I peer into the black and
Sharing its struggle against self-esteem
Sharing the burden
The pain
Not knowing whether to feel proud
Or ashamed.
I stare and
I feel
I laugh in its joy
I lament in its sorrow.
Its shade begins to envelope me
It’s marvelous tone, hue so right
But then
I stumble into the light . . .
. . . Don’t step on me because I’m not white!
“What do you do about that one that got away?
Ok, that’s enough about spilt milk . . .”
The Only One
You are
The only one left
Who can stir what emotion
Lies inside me.
You are
The only one who
Captivates the imagination
That my mind’s eyes see.
What am I
Supposed to do?
I have no right
To impose my feelings on you!
I’ll just stay here
In my own private hell
Slowly becoming a cold
Emotionless shell
Everything heals with time?
I guess only time will tell.
Introspection
I see the real me sometimes when I look inside,
I have a problem when it and these other imposters collide.
Inside, deep inside . . .
“What kind of man was he?
Did he love his family?
Did he care for his friends?
Did he give his all in all his endeavors?
This will probably be the only time
What others think will matter to me”
Advent
In the advent of my possible death
And we are all bound to die,
I wound like to dispense of a terrible lie
I lacked strength
I was weak.
I’m so tired
Tired of trying
Slowly dying
Inside.
The failure
The deceitful demeanor
The lies I have to tell.
I can no longer distinguish what is true
Oh well!
We only live once
But what a way to live!
Aren’t you supposed to give of yourself
Until there’s nothing left to give?
And then receive your reward
Come on, take it like a man
But you won’t, will you
Coward!
“How can you love someone else
If you don’t love yourself?”
Esteem
Tell me again
Tell me you love me.
You sit back and judge me
Then you come close and indulge me.
This only serves to confuse me
You do not hesitate to abuse me.
With your words and your tortuous lies
You demon in your angel disguise!
Tell me again
Tell me you love me.
Say it once more, it might convince me
Which lost soul have you managed to fool since me?
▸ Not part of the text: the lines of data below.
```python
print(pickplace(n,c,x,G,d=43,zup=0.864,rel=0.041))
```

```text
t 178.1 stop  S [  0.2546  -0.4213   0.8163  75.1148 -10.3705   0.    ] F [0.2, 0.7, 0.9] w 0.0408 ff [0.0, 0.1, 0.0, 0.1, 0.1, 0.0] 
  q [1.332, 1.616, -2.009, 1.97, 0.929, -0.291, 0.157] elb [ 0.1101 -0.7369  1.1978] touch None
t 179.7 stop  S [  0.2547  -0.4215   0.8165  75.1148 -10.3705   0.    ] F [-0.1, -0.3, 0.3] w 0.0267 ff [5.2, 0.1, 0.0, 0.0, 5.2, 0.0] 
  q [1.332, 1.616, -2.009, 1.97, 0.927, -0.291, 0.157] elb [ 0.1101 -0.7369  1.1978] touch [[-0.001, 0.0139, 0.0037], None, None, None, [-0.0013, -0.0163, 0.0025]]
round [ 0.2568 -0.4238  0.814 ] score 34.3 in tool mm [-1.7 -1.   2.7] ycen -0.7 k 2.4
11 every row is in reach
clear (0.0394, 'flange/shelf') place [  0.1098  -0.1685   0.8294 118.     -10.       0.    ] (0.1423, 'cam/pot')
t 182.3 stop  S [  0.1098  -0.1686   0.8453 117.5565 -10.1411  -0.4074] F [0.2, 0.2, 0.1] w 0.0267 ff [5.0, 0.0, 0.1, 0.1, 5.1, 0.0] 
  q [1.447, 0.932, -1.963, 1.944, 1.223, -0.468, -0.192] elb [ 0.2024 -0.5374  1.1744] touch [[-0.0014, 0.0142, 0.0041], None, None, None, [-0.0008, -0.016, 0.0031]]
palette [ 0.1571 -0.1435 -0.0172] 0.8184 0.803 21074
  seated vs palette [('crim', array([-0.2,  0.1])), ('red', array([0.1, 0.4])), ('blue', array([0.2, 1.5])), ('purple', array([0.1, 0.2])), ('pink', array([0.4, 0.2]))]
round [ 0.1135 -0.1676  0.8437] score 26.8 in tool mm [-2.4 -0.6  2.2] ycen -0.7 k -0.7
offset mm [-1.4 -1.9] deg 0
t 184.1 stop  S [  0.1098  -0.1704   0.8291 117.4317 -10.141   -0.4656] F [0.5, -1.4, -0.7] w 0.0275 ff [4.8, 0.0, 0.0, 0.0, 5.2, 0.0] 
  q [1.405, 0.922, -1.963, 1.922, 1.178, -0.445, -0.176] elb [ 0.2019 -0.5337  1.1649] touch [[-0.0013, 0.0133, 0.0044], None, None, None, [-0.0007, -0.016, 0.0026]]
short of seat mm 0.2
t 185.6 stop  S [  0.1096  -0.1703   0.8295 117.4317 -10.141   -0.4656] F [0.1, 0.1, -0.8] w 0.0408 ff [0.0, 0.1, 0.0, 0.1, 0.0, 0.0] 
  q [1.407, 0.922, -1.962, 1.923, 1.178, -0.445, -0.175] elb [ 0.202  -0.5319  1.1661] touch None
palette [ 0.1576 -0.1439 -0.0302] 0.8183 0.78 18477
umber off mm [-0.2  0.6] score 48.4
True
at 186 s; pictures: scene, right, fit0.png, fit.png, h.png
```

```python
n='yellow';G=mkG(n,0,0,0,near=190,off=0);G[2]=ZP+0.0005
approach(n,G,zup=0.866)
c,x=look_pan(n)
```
Am I the one you’re trying to persuade?
Pretending to be savior, to be my aide?
Sometime soon I will be better and know what to do
I’ll develop the courage to stop listening to you.
“Be yourself”
Me
I am
Grateful
Thoughtful
Sensitive
Humorous
Encouraging
All because of
“Do unto others as you
Would have them do
Unto you”
“Regret: A terrible thing
I should have . . .
I could have . . .
Why didn’t I?”
CAT
It’s now over
I am certain
Now sure
Hell awaits me.
I have to do it
Not for me anymore
For them?
For the games I play?
No
For my cat that went astray.
“To develop friendship, you must first show your
self friendly
But not too friendly”
Eventually
I’m devious
Sometimes mischievous!
I do not dare
You’re unaware.
Sneaky was once used to describe
Silence was often prescribed.
With a smile, with a compliment—let it begin!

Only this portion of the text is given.